電車の中の恋人

通勤電車で一緒になる女性に恋して散ったブサメンの日常

風向き

風向きが変わってきたかもしれません。

書籍の増刷部数を決めるプレゼンであっさりと増刷が承認されました。初めは強気の部数を提示して、徐々に減らして妥協点を探ろうと考えていたにもかかわらず、初めの部数で決定です。

さらに、このどさくさに紛れ、書店からの問い合わせが続いているタイトルについてもダメ元で増刷申請を出してみたところ、こちらもあっさりと承認されました。

書店営業と一緒に相当の理論武装で望んだにもかかわらず、完全に肩すかしを食らいました。逆に何か裏があるのではないかと勘繰ってしまったのですが、単に売上が足りていないようです。

昨年末の議論、「利益であろうと書籍に関する金銭の動きは一切認めない」とまで言い切った、あの頑なな態度はいったい何だったのかと空しくなります。

名目上は書籍の売上ではなく営業の売上として扱われるようですが、「必要としている読者の全員に届けたい」という著者の思いを叶えられるのであれば、扱いなど何でも構いません。

書籍出版事業からの撤退と書籍編集部のクビ切り以降、場当たり的な対応で著者と読者をごまかし続けてきた会社の態度がとにかく嫌でした。

「刊行点数を見直すことになった」「増刷の根拠がシビアになった」など、本社が米国にあるのをよいことに、書籍をやめるとは決して言わず、その場を取り繕ってきました。

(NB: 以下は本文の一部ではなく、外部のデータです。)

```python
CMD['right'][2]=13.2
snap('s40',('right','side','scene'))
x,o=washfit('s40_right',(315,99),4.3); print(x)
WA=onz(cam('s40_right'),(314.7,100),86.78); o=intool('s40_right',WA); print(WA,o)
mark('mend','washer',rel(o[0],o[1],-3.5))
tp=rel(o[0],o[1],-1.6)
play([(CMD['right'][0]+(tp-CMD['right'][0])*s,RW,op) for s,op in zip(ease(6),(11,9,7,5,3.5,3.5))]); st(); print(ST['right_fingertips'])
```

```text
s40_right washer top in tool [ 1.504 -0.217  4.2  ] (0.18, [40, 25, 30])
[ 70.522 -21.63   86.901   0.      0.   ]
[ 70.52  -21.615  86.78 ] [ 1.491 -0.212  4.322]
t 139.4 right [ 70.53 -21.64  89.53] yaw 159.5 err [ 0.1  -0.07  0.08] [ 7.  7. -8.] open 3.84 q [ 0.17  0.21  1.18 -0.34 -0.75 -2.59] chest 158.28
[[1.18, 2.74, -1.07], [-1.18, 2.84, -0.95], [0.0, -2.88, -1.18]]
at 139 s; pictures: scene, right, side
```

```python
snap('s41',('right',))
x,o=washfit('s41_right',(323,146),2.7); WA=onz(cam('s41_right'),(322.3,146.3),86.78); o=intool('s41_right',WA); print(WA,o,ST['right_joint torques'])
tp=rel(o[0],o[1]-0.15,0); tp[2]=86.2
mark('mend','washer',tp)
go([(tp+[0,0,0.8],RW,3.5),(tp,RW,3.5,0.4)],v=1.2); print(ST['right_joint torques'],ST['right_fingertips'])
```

それを、忙しい本業の合間を縫って書き上げてくれた著者の苦労や、アンケートで真摯な意見をくれる読者の思いを痛感している、現場の編集者や営業に押し付けました。

手に取ってくれる読者のために書いてくれた著者、それを読んで日々の業務に活かしたいと思ってくれる読者、その両方を裏切っているようで、本当に辛かったのです。

「新しい支社長は日本人で、うちの書籍を読んで“こんな立派な書籍を出しているなら”ということで話を受けたらしい」― 社内の情報通から聞きました。

もしかしたら、思っていたよりも早く書籍編集部を復活させることができるかもしれません。ただ、良くも悪くも判断が速い外資系ですから、過大な期待はできません。

それに、書籍編集部を復活しようにもたくさんの貴重な人材が流出してしまいました。仮にいま新刊を出せと言われても、人も企画もありません。

ただ、陳腐な言葉ですが、真っ暗闇の中に少しだけ光が見えた気がしています。私が社内でもう少し力を持てば、新たな書籍編集部を作ることができるかもしれません。